==Wallflower==.—After the summer bedding plants are cleared, Wallflowers may be usefully employed to fill beds with green foliage all the winter. They will flower freely in spring, when their colour and fragrance will be especially welcome, and they can be removed in time to make way for a different display for the summer.
==Winter Aconite== is not dismayed by frost or snow, but will put forth its golden blossoms in the dreariest days of February, and after the flowers have passed away the foliage will remain as an ornament. To put in single roots is useless; it is far better to plant a few large patches than to fritter away the flower in a number of small and inconspicuous groups.
==November==
==Cyclamen.==—Where there is a large demand for this flower, another sowing may be made this month, unless it was done in October. With so important a subject it is not wise to depend on a single venture. The seedlings will afford a valuable succession to those started in August.
==Gladiolus.==—The soil which answers best for the autumn-flowering section is a medium friable loam, with a cool rich subsoil. A light loam can be made suitable by trenching, and putting a thick layer of cow-manure at the bottom of each trench. And a heavy soil may be reduced to the proper condition by the free admixture of light loam or sand. Autumn is the proper time for doing this work, and the ground should be left rough, so that it may benefit by winter frosts. Wireworms are deadly enemies to the Gladiolus corms, and an effort should be made to clear them out. Happily, they will flock to traps such as Potatoes and Rape cake, and their destruction is a mere question of daily attention. Planting must, of course, be deferred until spring.
==Hyacinthus candicans== is generally grown in the company of other flowers which attain to something like its own imposing proportions. In good soil the spikes grow three feet high. It may be planted from this time until March.

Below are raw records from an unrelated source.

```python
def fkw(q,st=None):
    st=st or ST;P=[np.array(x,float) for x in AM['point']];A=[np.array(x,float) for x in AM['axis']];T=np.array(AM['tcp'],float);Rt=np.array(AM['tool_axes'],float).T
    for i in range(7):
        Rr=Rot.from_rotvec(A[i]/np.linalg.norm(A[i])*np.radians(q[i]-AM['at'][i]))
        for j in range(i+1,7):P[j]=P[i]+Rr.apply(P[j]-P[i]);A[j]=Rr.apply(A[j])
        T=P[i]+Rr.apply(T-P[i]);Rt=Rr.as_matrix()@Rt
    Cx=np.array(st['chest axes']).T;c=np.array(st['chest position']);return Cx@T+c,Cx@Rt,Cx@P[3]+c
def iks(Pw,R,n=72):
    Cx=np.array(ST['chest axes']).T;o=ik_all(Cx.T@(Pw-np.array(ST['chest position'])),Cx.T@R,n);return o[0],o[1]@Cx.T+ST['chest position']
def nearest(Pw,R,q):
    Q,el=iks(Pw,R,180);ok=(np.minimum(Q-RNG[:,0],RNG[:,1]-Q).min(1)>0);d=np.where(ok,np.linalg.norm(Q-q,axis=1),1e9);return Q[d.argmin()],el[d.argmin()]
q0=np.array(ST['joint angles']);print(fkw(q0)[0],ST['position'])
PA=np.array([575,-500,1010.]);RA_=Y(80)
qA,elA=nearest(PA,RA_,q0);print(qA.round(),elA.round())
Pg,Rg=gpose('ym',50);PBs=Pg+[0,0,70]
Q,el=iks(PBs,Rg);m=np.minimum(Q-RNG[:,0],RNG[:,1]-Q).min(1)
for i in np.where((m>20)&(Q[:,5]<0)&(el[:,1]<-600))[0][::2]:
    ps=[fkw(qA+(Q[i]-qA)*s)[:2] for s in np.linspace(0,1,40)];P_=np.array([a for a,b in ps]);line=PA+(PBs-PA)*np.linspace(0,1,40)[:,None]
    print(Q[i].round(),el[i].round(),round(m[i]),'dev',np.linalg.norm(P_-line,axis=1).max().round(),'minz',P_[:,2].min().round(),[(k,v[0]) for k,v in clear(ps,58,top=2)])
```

==Lilies== are an ornament to the cottage garden, and they grace the grandest conservatory. Many of the most superb varieties, including the king of all the race, =L. auratum=, can be magnificently flowered in the open border; and we have seen fine specimens of the =Lancifolium= varieties grown in pots without the aid of pit or frame. It is therefore obvious that there are no difficulties in the culture of Lilies. In borders the best soil for them is a deep, rich, moist loam. Peat and leaf-mould also answer; but a stiff clay will not do unless it has been cultivated and mixed with lighter stuff. Plant the roots at least six inches deep, at any time they are in a dormant state, or can be obtained in pots. Their position in the border should be clearly marked, or the roots may sustain injury when the soil is forked over.